В меня впился немигающий взгляд сузившихся голубых глаз.
— Я не очень хороший светловерец, — сообщил Кремень тихо. — Наверно, даже плохой. Но я чту Высочайшего и Пресветлого и порой жертвую Его храмам. Так вот. Сейчас я видел, как один из храмов провалился в преисподнюю — с шумом и треском весьма сильным.

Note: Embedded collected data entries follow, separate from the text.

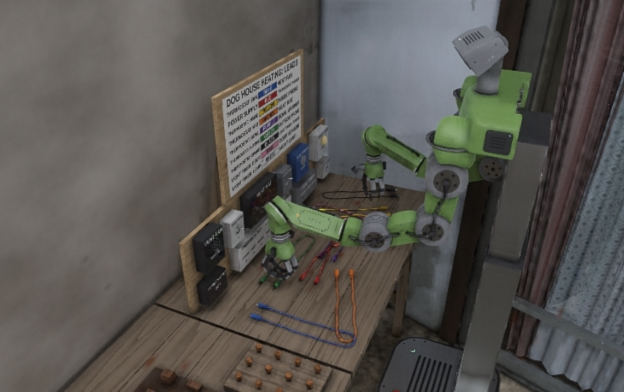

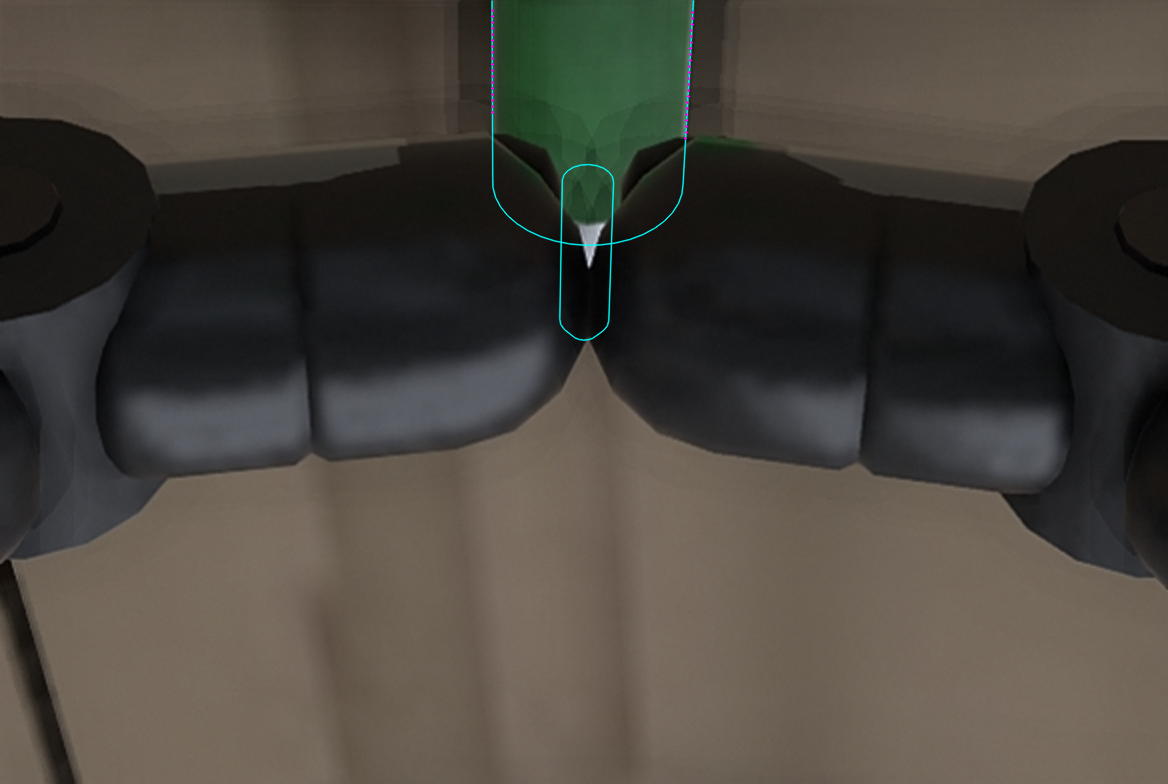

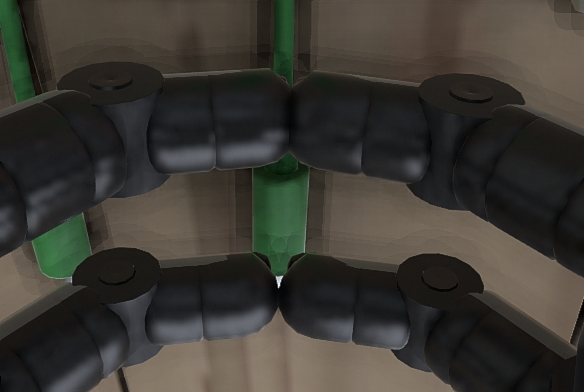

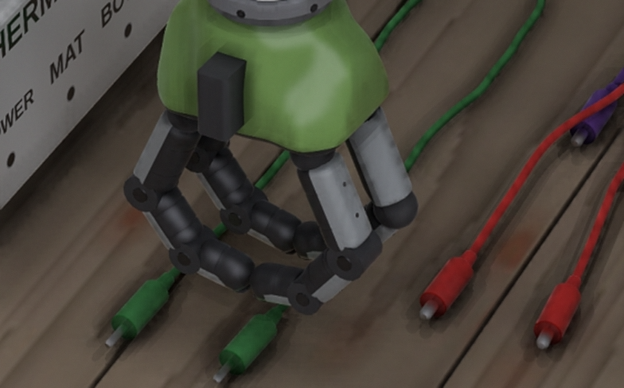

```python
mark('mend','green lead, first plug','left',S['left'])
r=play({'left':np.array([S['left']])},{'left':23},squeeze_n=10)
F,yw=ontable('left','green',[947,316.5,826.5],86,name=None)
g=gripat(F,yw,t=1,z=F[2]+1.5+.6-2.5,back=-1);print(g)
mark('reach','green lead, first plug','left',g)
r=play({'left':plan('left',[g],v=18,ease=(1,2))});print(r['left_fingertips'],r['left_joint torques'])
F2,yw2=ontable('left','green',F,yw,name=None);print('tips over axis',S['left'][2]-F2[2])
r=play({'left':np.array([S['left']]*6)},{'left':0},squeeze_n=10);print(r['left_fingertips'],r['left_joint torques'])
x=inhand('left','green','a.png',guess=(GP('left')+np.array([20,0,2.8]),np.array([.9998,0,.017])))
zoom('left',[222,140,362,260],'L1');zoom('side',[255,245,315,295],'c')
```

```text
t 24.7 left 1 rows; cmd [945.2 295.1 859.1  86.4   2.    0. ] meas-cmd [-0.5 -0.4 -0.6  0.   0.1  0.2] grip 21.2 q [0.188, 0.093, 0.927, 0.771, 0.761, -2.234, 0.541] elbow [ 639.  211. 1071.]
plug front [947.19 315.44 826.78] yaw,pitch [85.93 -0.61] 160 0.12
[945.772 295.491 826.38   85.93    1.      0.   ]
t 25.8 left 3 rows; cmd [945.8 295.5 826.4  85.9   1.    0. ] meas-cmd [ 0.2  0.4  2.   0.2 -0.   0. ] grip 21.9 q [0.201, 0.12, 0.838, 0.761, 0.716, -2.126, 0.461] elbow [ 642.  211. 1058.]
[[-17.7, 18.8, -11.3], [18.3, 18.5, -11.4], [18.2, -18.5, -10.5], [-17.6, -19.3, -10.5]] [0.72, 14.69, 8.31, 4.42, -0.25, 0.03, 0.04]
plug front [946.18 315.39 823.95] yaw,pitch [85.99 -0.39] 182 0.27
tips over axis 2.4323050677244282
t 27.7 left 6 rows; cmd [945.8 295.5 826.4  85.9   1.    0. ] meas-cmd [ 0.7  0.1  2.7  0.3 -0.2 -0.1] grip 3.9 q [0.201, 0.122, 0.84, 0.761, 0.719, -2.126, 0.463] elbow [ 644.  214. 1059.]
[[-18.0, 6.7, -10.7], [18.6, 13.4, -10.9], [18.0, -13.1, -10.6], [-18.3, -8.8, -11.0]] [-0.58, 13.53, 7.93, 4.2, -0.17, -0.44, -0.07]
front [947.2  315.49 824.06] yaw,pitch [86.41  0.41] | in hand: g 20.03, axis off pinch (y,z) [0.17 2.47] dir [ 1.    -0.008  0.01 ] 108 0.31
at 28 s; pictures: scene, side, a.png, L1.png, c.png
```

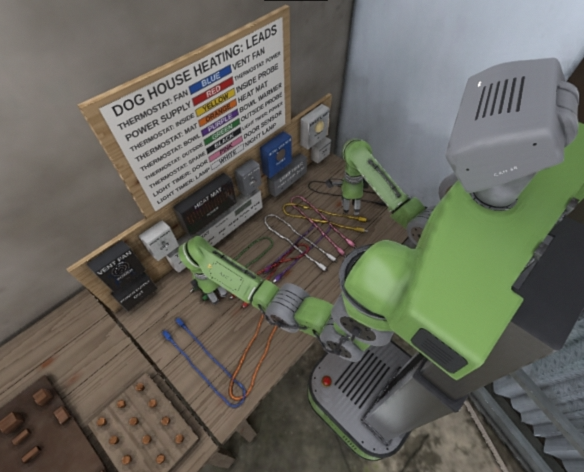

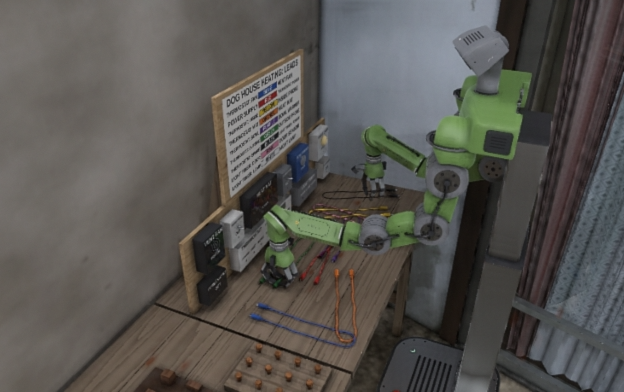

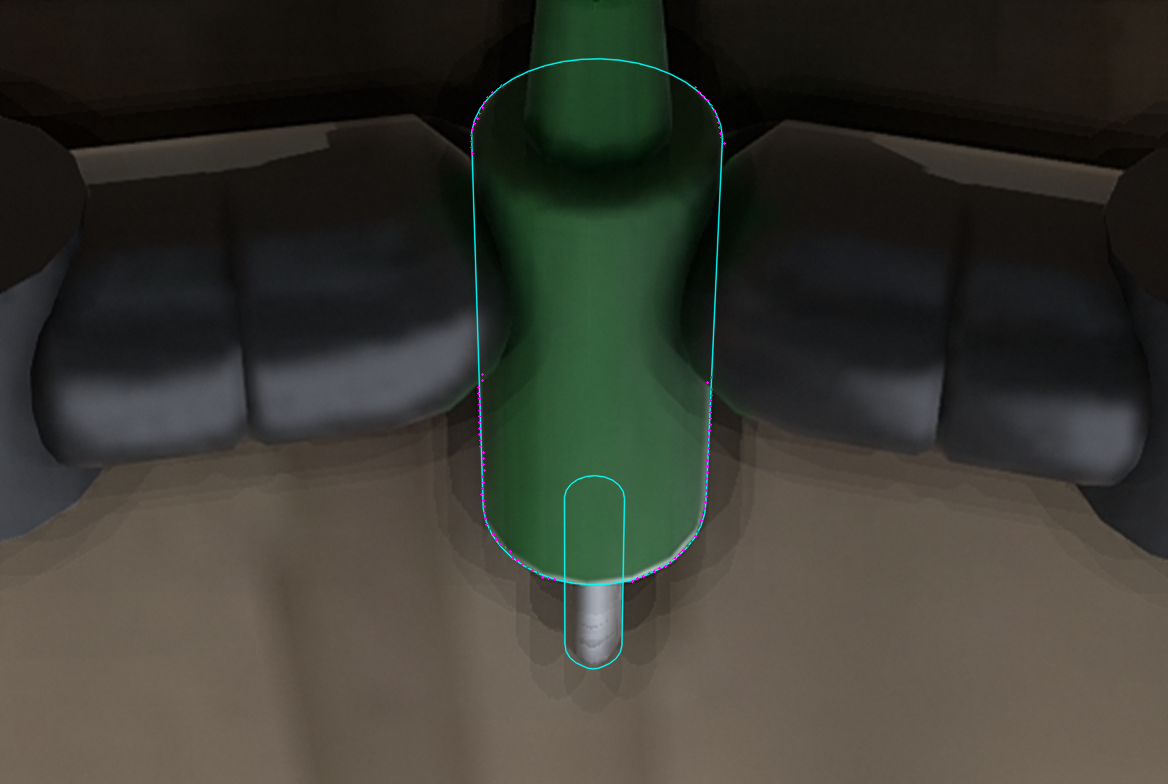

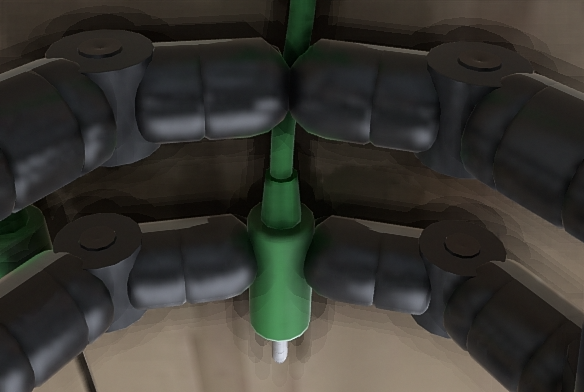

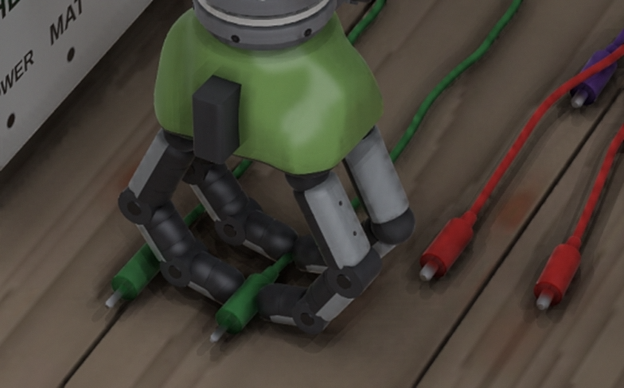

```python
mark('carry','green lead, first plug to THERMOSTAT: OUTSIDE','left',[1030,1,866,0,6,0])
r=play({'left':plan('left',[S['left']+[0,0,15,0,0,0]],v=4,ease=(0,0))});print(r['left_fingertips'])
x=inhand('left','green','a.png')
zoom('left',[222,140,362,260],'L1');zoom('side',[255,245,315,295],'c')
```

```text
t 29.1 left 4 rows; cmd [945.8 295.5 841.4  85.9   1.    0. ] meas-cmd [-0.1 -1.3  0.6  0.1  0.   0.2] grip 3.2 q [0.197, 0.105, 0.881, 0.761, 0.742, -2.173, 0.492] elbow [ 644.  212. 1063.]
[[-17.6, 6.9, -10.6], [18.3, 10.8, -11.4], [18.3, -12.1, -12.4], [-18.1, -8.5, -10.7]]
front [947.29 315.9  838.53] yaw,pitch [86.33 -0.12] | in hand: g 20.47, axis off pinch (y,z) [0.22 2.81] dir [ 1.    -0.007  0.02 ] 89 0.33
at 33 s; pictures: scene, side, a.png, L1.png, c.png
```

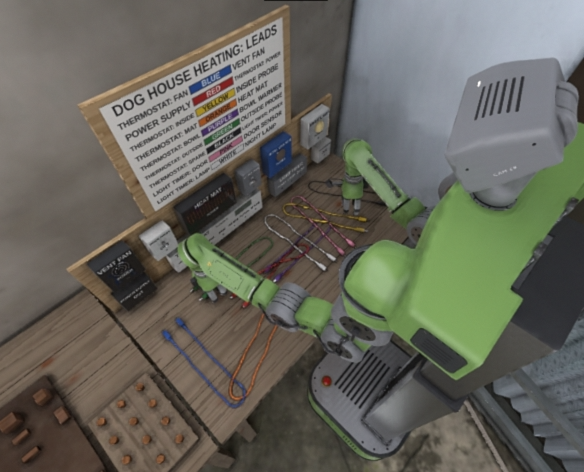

Это я образно.
— Но что я делал не так? Пока ты прибегаешь к поэтическим образам, я ни архидемона не пойму! Можно конкретнее?
— Конкретнее… гхм. Да уж…
Вздох.
— Скажи, Ложка: что такое огонь? Что отличает его от иных стихий?
— Огонь — это цепная реакция… взаимодействие горючего вещества и окислителя… того вещества, соединение с которым при некоторых условиях позволяет горючему гореть. В воздухе в роли окислителя выступает кислород, но горение возможно не только в нём…
— Довольно! — по мере моих объяснений Лараг кривился всё сильнее. — Что тогда, по-твоему, магический огонь?
— В книгах есть куча дурацких и противоречивых определений, но я не хочу ссылаться на них. Потому что когда я призываю огонь, то просто повышаю температуру, и всё.
Кремень зажмурился, как от головной боли.
— Огонь призывает, — пробормотал он. — О Высочайший, терпения ниспошли мне!
— Да что не так-то?
— Всё! — рявкнул он, открывая глаза и снова вперяя в меня свой взгляд. — Ты похож на блядского некроманта, поднявшего труп невесты и дивящегося, почему жених отшатывается от пустоглазой дохлой оболочки! Температура, взаимодействие веществ… тьфу!
— Если ты хочешь, чтобы «некромант» и дальше путал подъём трупа с воскрешением, то ругайся дальше. Если ты этого НЕ хочешь — объясни, что не так, чёрта тебе в зад!
Лараг длинно выдохнул и словно заледенел. Поднял правую руку — и над ней заплясали быстрый танец рыжие, местами синеватые язычки…
Стоп. Они танцевали не над рукой, а НА руке. Прямо на ладони!
А Кремень уже взялся горящей рукой за рукоять мечехвата, выдёргивая его из ножен. На лезвии заплясало колдовское пламя, ставшее ярче, светлее и злее. Маг припал на колено и провёл горящей сталью по земле. Чахловатые стебли полигонной травы задымились, пережжённые в один миг, а на земле осталась багрово светящаяся оплавленная полоса.
Ещё мгновение, и он встал, а затем бросил в мою сторону мечехват. Я поймал.
— Потрогай лезвие, — велел он. Я повиновался — и без особого удивления обнаружил, что оно едва тёплое. В отличие от полосы сплавившейся земли. — Понял?
— Кажется, да.
— И что же ты понял?
— Призываешь огонь ты. А я — повышаю температуру.
Лараг фыркнул.
— Неужели сообразил? Те самые «дурацкие и противоречивые определения», на которые ты не бросил второго взгляда, позволяют понять и сделать то, чего ты, со всей своей дурной силой, повторить не сможешь. Или сможешь, у?